Starting Wednesday night, the ICE is going to be all over town like it’s no one else’s business. Among the considerable damage they’re rendering is our own Evan Johnson’s piece Supplement for clarinet and electronics. Gareth Davis will be doing the honors at Rosenberg+Kaufman Fine Art this Friday.

The folks at Linked Musicians have been recognized as an “Official Honouree” by the “Webby” awards. Membership to Linked Musicians, which is free, enables you to find jobs, bands, and just generally link up with others dedicated to live music.  And they tell me a Webby is a big deal.  So — good going!

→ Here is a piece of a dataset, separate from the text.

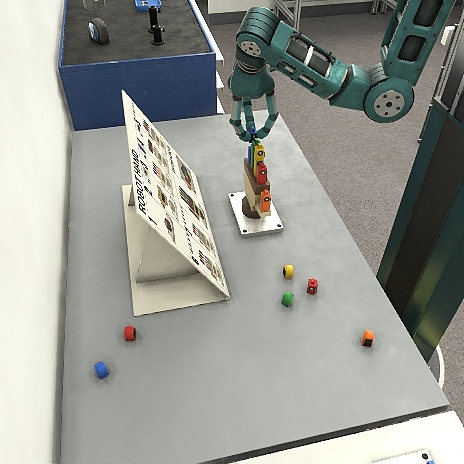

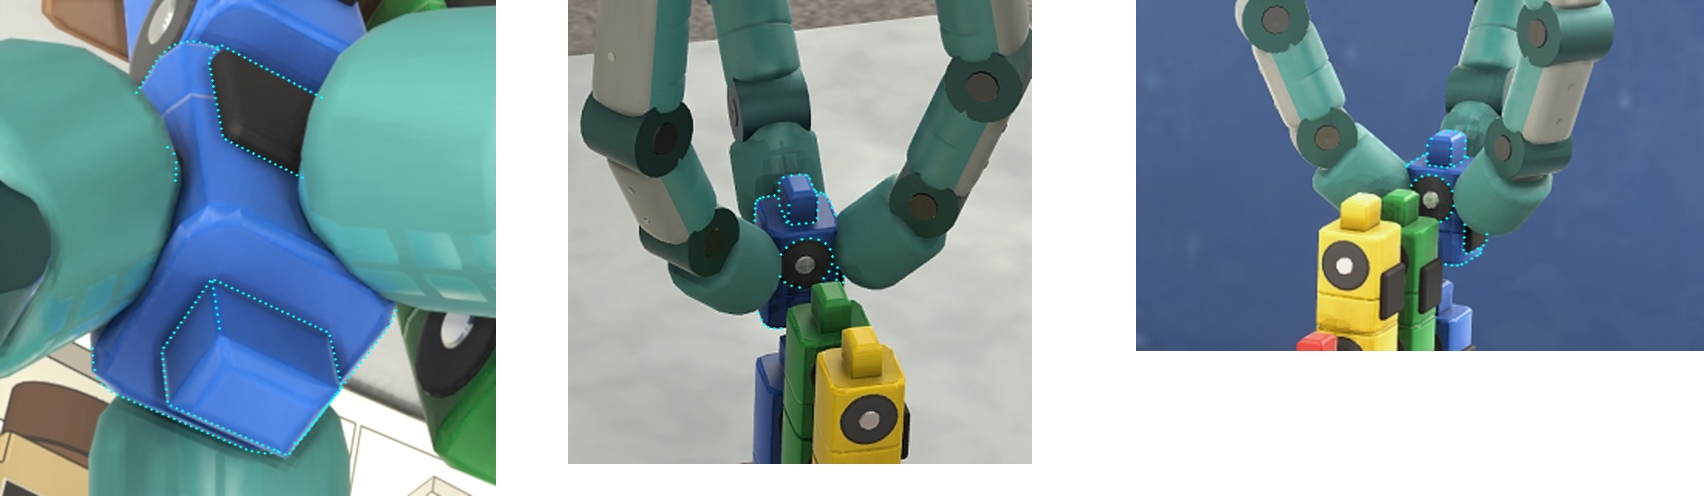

You theremin nuts will want to click here: WNPR’s presenting “Passion: The Theremin” tonight at 7 and 8pm.

Lastly: I turned in my dissertation proposal last Friday. Entitled “Strategies of Fragmentation in the Music of György Kurtág,” I’m sure this won’t be the last you’ll hear of it.  Wa, ha, ha!!!

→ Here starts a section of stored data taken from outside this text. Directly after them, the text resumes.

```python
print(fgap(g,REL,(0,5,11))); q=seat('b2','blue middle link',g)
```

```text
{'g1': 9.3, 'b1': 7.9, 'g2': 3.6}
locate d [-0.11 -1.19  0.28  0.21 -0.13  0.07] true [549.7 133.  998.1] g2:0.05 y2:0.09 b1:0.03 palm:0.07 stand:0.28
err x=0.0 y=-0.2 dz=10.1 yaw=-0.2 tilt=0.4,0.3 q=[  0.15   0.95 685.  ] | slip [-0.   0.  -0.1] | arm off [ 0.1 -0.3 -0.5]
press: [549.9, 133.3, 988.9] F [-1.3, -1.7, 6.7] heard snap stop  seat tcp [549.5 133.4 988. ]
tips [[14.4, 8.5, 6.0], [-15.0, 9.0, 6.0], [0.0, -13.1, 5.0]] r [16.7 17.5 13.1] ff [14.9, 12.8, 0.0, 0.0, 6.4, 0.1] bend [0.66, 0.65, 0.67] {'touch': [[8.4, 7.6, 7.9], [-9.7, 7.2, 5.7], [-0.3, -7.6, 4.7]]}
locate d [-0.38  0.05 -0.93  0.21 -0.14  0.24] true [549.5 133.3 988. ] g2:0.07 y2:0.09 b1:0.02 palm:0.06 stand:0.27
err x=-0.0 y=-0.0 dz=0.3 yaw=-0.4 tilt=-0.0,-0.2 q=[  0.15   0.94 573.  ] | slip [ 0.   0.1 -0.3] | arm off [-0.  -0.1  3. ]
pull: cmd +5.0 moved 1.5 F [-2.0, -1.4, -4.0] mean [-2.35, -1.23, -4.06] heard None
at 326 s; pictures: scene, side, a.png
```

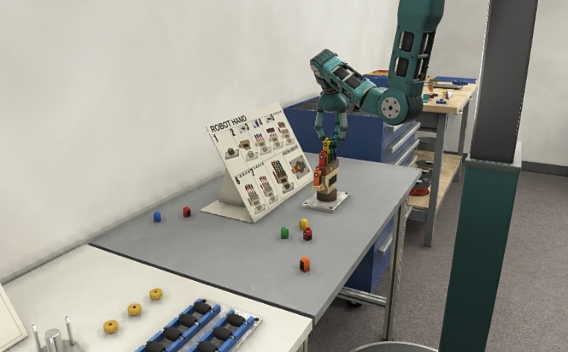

And, yes, I’m posting this on Sunday: tomorrow morning I wake up at 6 a.m. to prep my final lecture this semester on Ligeti.

That is all.

6 thoughts on “Monday Miscellany”
  1. An update for those interested: there will be a 3-hour (!) program about the ICE NYC festival tomorrow (Weds.) afternoon, 3-6 pm, on WKCR 89.9; listen online here.

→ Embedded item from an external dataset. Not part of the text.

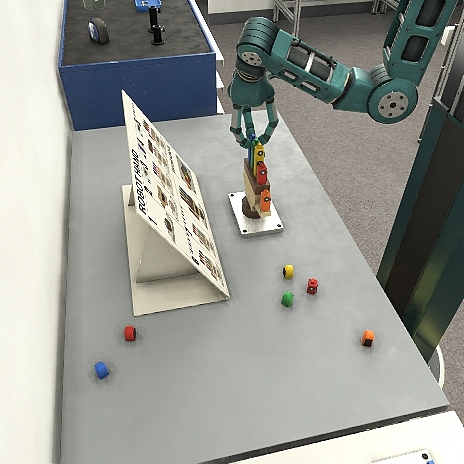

  2. Well if there’s amplification, there’s electronics. . . . So I’ll let it stand. For now. Thanks Evan.

  3. No electronics in Supplement, although I believe he intends to amplify it.

    Congrats on the dissertation proposal – a lot of good detailed work on Kurtág remains to be done. keep us updated 😉

  4. I believe that the score is marked “flexatone” and the excerpt was once required on a Boston Symphony audition list. There is some discussion as to whether the part was really for flexatone (in which playing a precise melody accurately is quite difficult) or if Khatchaturian actually meant it for musical saw.

  5. The flexatone is a percussion instrument. Schoenberg also used it. Check out the wikipedia article.

  6. The second movement of the Khachaturian Piano Concerto features an instrument identified in the liner notes as a “flexatone”. It sure sounds like a theremin to me.

    Anyone know if there is a difference?